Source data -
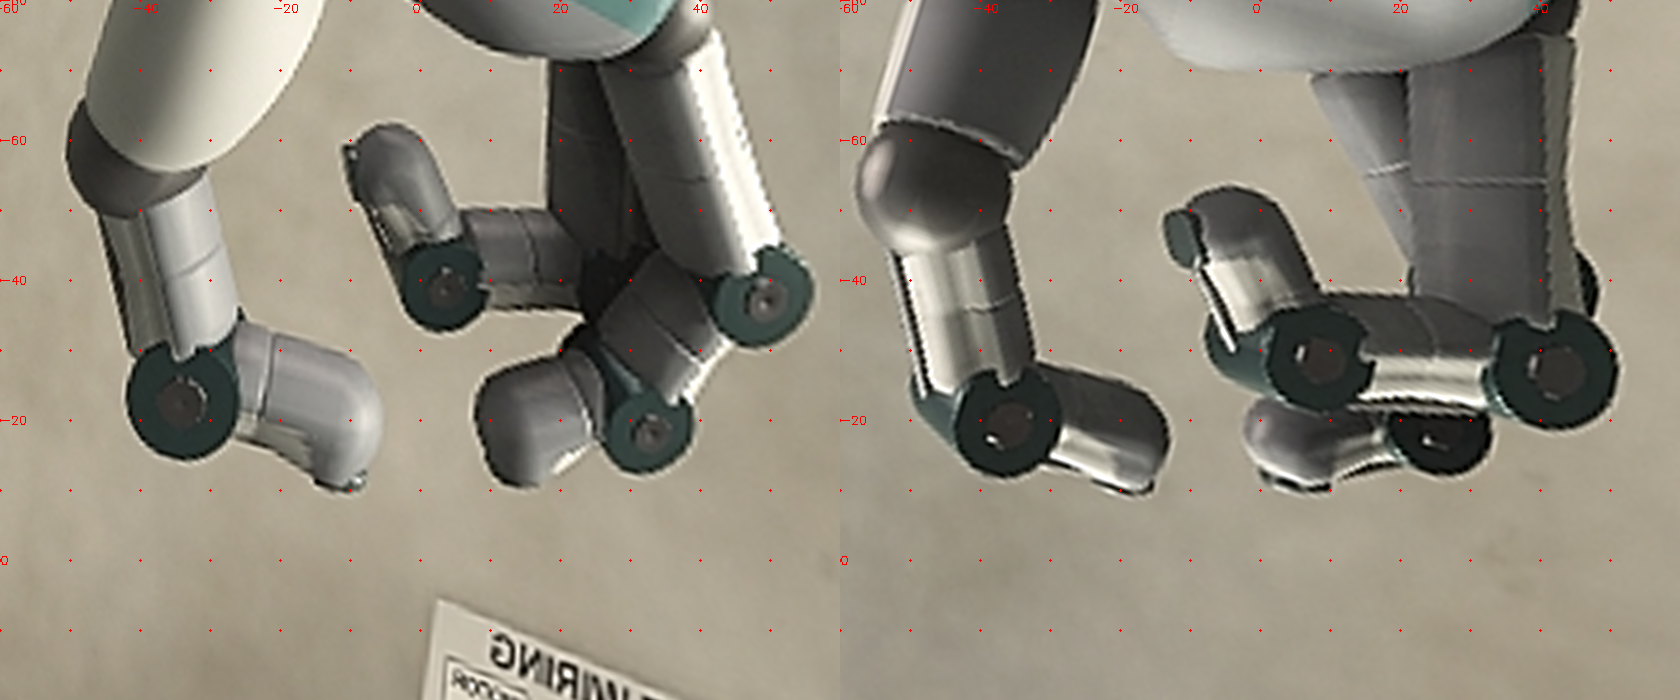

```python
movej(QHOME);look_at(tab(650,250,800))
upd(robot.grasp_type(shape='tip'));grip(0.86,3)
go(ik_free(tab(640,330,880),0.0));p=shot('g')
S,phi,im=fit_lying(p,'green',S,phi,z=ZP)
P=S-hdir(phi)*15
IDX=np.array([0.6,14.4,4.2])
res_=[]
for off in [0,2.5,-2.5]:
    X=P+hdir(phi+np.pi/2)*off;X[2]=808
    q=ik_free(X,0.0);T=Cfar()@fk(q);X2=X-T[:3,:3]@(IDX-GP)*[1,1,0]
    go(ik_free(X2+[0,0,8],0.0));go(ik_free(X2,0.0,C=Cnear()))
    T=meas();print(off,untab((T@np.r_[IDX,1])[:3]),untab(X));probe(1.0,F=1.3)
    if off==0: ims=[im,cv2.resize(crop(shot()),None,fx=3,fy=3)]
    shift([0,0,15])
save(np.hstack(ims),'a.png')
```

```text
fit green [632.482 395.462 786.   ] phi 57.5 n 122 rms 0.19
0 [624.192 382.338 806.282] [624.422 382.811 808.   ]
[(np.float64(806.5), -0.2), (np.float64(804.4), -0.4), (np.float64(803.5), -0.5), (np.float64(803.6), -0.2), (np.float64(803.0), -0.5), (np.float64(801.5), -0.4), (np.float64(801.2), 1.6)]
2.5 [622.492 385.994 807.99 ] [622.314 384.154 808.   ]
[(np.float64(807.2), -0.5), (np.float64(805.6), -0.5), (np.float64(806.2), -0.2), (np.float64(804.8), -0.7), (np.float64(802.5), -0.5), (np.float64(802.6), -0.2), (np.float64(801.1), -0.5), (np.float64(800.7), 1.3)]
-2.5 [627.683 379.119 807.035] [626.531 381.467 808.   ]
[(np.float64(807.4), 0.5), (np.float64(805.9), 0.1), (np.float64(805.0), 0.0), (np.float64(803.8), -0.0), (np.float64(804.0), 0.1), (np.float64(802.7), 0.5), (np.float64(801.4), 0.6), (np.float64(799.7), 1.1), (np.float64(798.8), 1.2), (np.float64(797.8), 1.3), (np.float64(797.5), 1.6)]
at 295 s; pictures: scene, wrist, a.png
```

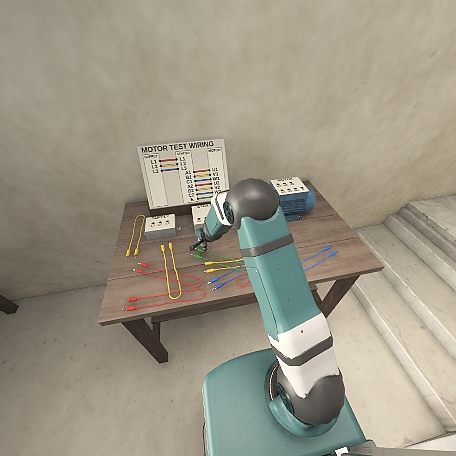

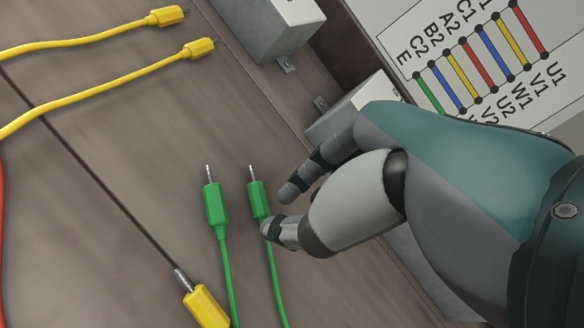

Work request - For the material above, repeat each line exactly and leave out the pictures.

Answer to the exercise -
```python
movej(QHOME);look_at(tab(650,250,800))
upd(robot.grasp_type(shape='tip'));grip(0.86,3)
go(ik_free(tab(640,330,880),0.0));p=shot('g')
S,phi,im=fit_lying(p,'green',S,phi,z=ZP)
P=S-hdir(phi)*15
IDX=np.array([0.6,14.4,4.2])
res_=[]
for off in [0,2.5,-2.5]:
    X=P+hdir(phi+np.pi/2)*off;X[2]=808
    q=ik_free(X,0.0);T=Cfar()@fk(q);X2=X-T[:3,:3]@(IDX-GP)*[1,1,0]
    go(ik_free(X2+[0,0,8],0.0));go(ik_free(X2,0.0,C=Cnear()))
    T=meas();print(off,untab((T@np.r_[IDX,1])[:3]),untab(X));probe(1.0,F=1.3)
    if off==0: ims=[im,cv2.resize(crop(shot()),None,fx=3,fy=3)]
    shift([0,0,15])
save(np.hstack(ims),'a.png')
```

```text
fit green [632.482 395.462 786.   ] phi 57.5 n 122 rms 0.19
0 [624.192 382.338 806.282] [624.422 382.811 808.   ]
[(np.float64(806.5), -0.2), (np.float64(804.4), -0.4), (np.float64(803.5), -0.5), (np.float64(803.6), -0.2), (np.float64(803.0), -0.5), (np.float64(801.5), -0.4), (np.float64(801.2), 1.6)]
2.5 [622.492 385.994 807.99 ] [622.314 384.154 808.   ]
[(np.float64(807.2), -0.5), (np.float64(805.6), -0.5), (np.float64(806.2), -0.2), (np.float64(804.8), -0.7), (np.float64(802.5), -0.5), (np.float64(802.6), -0.2), (np.float64(801.1), -0.5), (np.float64(800.7), 1.3)]
-2.5 [627.683 379.119 807.035] [626.531 381.467 808.   ]
[(np.float64(807.4), 0.5), (np.float64(805.9), 0.1), (np.float64(805.0), 0.0), (np.float64(803.8), -0.0), (np.float64(804.0), 0.1), (np.float64(802.7), 0.5), (np.float64(801.4), 0.6), (np.float64(799.7), 1.1), (np.float64(798.8), 1.2), (np.float64(797.8), 1.3), (np.float64(797.5), 1.6)]
at 295 s; pictures: scene, wrist, a.png
```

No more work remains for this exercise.